L’actualité européenne est marquée par l’adoption d’un texte ambitieux : la directive relative aux exigences en matière d’accessibilité applicable aux produits et aux services, dite « Acte européen d’accessibilité », publiée le 7 juin au Journal officiel de l’Union européenne. La chaîne du livre numérique est particulièrement concernée, puisque, en plus des livres eux-mêmes, le champ d’application de la directive s’étend aux liseuses numériques, aux logiciels et applications de lecture, ainsi qu’à l’ensemble des sites de commerce en ligne. Les États membres devront désigner une autorité chargée de contrôler le respect des exigences d’accessibilité, et définir un régime de sanctions. Ils disposent de trois ans pour transposer la directive dans leur droit national et les exigences s’appliqueront en 2025.
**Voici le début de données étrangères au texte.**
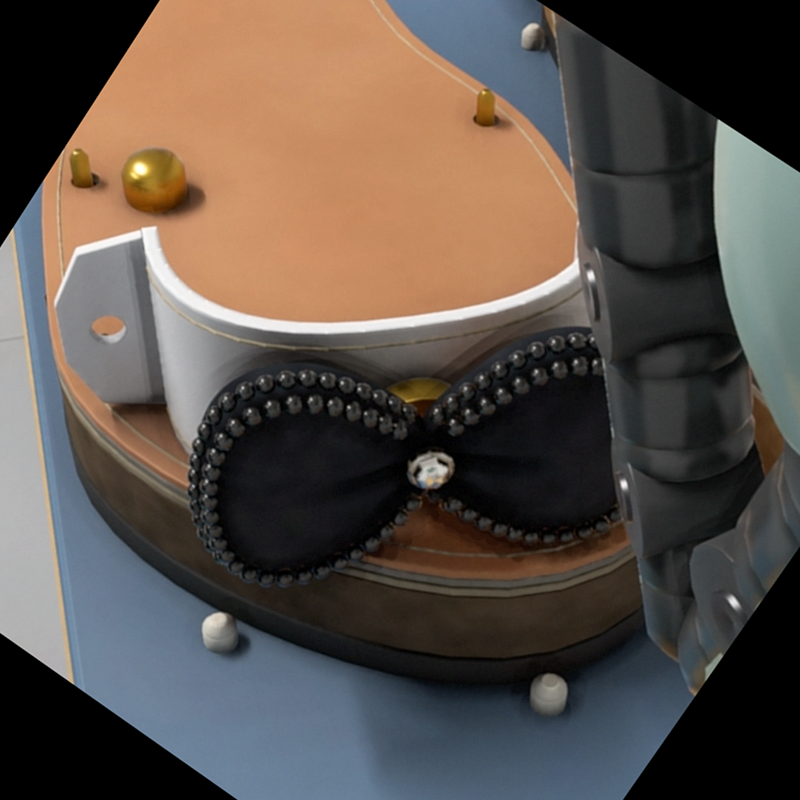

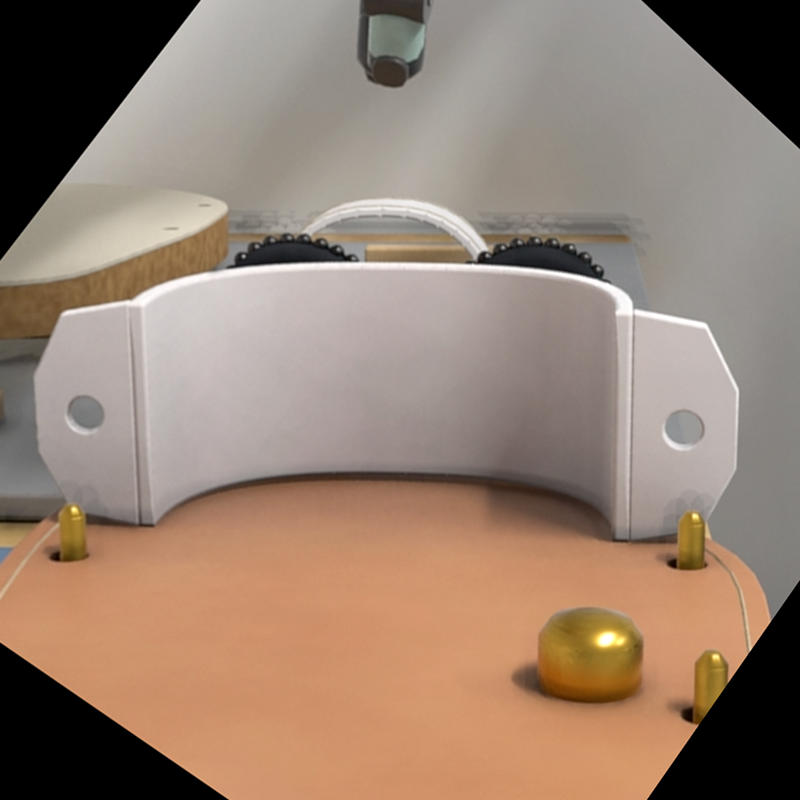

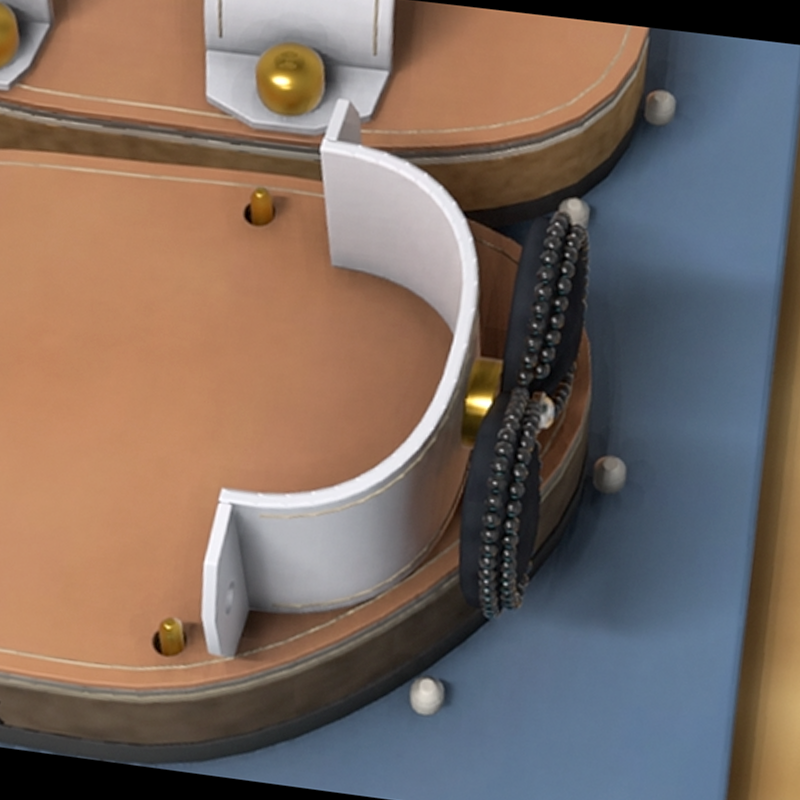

Quelle est la mission stratégique du ministère de la Culture français en termes d’accessibilité numérique ? 

Le ministère de la Culture est engagé de longue date dans une politique en faveur de l’accès aux livres pour les personnes handicapées, qui se déploie maintenant sur deux versants. Le premier consiste à favoriser la production et la diffusion, dans un cadre non lucratif, de livres spécialement adaptés pour les besoins des personnes handicapées : livres en braille, livres audio au format Daisy, adaptations en langue des signes française ou en « facile à lire et à comprendre » (FALC), etc.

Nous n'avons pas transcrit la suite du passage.